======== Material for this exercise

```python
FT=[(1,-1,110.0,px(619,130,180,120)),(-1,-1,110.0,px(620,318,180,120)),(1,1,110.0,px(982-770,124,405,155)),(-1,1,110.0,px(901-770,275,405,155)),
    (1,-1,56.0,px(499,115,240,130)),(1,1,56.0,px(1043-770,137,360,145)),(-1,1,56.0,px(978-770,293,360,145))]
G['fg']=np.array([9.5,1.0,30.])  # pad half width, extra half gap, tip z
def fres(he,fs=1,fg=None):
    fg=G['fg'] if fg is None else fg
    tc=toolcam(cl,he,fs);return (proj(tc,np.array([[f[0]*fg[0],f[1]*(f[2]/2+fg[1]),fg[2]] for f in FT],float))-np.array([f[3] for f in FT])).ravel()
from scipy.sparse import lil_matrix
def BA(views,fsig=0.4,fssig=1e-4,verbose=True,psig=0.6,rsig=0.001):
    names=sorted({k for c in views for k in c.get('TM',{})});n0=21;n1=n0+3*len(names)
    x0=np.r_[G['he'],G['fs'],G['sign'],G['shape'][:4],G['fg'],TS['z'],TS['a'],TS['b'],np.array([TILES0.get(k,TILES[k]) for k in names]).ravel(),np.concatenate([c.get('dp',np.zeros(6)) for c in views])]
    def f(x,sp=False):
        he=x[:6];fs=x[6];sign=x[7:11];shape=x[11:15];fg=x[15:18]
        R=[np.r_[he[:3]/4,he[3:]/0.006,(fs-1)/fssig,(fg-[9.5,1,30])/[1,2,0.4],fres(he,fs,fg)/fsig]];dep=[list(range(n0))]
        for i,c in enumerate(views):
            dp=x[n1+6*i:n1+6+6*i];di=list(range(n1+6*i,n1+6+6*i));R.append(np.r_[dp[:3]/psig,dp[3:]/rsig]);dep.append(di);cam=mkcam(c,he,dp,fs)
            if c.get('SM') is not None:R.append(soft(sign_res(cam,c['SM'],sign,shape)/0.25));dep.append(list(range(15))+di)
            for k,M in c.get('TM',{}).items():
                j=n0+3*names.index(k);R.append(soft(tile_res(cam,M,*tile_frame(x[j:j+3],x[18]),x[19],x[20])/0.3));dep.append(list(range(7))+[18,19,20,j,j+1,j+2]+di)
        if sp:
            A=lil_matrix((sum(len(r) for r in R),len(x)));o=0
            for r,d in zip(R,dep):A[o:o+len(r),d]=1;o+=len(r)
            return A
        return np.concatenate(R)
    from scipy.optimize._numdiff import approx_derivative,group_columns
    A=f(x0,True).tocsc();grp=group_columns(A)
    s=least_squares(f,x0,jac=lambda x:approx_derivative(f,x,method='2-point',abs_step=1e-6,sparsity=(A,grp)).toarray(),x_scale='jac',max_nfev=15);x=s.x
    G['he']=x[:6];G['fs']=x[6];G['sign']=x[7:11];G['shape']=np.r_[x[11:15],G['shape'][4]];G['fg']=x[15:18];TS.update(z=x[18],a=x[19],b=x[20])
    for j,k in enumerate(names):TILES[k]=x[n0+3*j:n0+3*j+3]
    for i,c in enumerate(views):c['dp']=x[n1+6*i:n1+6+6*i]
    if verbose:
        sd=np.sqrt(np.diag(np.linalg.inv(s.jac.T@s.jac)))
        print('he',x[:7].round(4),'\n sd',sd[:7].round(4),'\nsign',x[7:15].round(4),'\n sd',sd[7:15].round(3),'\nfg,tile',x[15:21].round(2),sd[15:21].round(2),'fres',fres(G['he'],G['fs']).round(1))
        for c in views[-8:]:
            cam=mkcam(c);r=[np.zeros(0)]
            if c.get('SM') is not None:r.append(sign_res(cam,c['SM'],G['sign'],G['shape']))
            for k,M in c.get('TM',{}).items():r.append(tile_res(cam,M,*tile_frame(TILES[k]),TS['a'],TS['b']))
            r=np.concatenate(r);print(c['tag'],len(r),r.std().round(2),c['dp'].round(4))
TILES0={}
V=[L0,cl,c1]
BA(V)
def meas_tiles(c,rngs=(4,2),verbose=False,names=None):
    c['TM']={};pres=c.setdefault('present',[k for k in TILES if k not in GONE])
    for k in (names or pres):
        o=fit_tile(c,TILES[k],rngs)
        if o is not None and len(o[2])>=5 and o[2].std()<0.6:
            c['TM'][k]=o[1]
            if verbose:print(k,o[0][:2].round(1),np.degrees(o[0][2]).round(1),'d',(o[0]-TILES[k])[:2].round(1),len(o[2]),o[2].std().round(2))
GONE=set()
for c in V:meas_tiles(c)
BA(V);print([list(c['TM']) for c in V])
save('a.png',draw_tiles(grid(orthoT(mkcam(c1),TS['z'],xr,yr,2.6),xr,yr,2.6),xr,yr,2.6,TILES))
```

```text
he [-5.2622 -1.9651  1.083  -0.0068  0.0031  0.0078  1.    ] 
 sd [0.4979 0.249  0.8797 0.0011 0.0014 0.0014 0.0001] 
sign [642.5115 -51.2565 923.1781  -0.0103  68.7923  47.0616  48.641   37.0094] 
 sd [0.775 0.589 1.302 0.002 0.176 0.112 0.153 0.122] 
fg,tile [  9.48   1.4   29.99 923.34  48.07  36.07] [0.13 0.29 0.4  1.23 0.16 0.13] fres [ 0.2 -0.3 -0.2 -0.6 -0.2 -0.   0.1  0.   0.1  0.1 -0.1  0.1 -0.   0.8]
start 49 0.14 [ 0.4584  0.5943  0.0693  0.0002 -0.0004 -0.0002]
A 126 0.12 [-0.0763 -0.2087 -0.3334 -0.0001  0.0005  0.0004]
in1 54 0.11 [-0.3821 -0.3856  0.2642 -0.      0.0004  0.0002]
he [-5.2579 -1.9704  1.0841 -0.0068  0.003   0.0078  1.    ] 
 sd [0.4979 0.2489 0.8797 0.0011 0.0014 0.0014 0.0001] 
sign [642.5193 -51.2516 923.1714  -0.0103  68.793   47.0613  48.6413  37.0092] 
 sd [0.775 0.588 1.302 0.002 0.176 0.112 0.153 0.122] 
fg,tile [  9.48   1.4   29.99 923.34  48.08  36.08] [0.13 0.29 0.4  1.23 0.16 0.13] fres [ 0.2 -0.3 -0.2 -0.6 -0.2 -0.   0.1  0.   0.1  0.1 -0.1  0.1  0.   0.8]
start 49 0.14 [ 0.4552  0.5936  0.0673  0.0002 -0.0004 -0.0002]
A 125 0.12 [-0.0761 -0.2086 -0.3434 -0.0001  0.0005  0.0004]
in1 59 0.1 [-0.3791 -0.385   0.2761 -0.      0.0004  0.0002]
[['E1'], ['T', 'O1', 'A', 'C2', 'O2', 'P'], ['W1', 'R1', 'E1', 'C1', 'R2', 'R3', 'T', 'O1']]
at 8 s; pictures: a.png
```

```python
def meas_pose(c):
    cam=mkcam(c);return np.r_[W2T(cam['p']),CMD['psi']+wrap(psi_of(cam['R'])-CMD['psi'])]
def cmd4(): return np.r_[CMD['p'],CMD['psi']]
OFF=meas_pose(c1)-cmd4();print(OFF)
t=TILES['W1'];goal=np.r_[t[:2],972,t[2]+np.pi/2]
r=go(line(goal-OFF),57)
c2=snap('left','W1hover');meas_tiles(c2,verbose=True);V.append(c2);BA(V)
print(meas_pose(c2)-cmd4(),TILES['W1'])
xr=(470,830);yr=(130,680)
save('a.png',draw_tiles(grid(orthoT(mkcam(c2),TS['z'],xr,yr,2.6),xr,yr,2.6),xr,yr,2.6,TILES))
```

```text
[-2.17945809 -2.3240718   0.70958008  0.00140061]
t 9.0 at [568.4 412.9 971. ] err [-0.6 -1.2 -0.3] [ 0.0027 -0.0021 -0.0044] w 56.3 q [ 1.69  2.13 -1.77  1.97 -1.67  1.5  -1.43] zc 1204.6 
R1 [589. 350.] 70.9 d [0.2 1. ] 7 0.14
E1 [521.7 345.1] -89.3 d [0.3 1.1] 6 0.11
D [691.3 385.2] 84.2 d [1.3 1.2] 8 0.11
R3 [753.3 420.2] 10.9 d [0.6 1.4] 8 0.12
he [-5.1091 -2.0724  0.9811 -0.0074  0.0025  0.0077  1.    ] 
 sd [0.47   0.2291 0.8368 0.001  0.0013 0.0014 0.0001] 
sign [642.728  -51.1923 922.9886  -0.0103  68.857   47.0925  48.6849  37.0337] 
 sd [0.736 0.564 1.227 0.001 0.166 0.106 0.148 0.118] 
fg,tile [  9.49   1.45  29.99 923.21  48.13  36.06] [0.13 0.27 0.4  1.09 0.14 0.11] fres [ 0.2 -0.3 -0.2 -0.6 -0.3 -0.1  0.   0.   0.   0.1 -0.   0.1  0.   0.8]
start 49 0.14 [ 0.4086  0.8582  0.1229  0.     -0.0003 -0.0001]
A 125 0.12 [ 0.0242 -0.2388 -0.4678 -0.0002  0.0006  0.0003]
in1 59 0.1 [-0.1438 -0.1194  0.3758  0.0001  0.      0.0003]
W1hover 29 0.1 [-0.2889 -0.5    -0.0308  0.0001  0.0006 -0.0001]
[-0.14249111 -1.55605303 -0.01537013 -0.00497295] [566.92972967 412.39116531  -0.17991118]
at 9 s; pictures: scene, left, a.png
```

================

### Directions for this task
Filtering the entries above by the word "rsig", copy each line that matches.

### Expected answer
def BA(views,fsig=0.4,fssig=1e-4,verbose=True,psig=0.6,rsig=0.001):
            dp=x[n1+6*i:n1+6+6*i];di=list(range(n1+6*i,n1+6+6*i));R.append(np.r_[dp[:3]/psig,dp[3:]/rsig]);dep.append(di);cam=mkcam(c,he,dp,fs)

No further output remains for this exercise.